Viscoelastic characterization of chondrocytes with a 3D-printed variable-height fluidic device

Abstract

Mechanical characterization of cells supports advancements in tissue engineering, drug development, and diagnostics, making it an essential tool in basic research and clinical applications. Conventional methods, such as atomic force microscopy (AFM) and micropipette aspiration (MPA), are currently limited by a low throughput of roughly 10 cells/h. To address this challenge, this work aims to develop a measurement platform with increased throughput to characterize chondrocyte cells responsible for maintaining the articular cartilage, which lines bones in joints and is associated with a prevalent disease, osteoarthritis (OA). A 3D-printed variable-height fluidic channel was fabricated on a glass substrate to apply mechanical deformation to chondrocyte cells suspended in a buffer solution. Chondrocytes were compressed between two pieces of glass integrated into the 3D-printed fluidic channel and then recovered to their original shape after removing the applied strain. The cells' cytoplasm was fluorescently stained and imaged with confocal laser scanning microscopy (CLSM) during deformation and recovery. The projected area of chondrocytes was converted to linear strain and fit to a Burgers viscoelastic mechanical model. The viscoelastic recovery time of bovine chondrocytes was found to be 39 s with a std of 18 s, which was consistent with previously reported values from MPA and AFM measurements.

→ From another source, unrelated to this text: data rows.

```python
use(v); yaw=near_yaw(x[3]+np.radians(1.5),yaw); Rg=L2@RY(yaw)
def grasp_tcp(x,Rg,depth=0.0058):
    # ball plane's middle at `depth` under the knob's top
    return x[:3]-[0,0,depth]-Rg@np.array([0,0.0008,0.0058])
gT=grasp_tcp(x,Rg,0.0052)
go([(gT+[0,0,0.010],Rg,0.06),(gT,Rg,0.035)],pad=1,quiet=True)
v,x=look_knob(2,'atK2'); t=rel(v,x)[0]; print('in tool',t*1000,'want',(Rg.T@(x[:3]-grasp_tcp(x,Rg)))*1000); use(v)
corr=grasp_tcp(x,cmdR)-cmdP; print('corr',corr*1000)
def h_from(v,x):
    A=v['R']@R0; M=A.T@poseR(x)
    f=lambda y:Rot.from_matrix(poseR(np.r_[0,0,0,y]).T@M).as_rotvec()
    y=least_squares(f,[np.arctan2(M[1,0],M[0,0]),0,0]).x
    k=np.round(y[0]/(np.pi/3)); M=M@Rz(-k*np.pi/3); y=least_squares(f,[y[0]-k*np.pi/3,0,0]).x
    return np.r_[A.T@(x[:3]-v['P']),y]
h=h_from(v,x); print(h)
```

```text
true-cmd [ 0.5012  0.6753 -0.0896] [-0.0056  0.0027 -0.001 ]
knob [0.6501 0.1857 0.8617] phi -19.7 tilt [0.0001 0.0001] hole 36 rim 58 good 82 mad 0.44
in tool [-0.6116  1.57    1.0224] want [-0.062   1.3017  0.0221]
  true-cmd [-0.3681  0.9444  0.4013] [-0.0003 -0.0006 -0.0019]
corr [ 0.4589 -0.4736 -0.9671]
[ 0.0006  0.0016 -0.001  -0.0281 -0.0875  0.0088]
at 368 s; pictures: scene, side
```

It has been shown that chondrocytes harvested from cartilage and grown in 2D monolayer cultures do not mimic the in vivo phenotype, preventing the translation of research to practical applications. The developed measurement platform was used to compare chondrocytes from the typical 2D monolayer cultures to a recently developed 3D alginate-encapsulation culture, which produces chondrocytes visually resembling the in vivo phenotype. Chondrocytes from monolayer and alginate cultures were distinct, with 31 s and 13 s recovery times, respectively, for bovine chondrocytes. This difference was also observed for primary OA chondrocytes, with a recovery time of 34 s and 13 s for monolayer and alginate cultures, respectively. This work demonstrates a novel measurement platform capable of a throughput of 50 cells/h. Given this system's throughput scales with FOV, it shows great potential for the mechanical characterization of cells.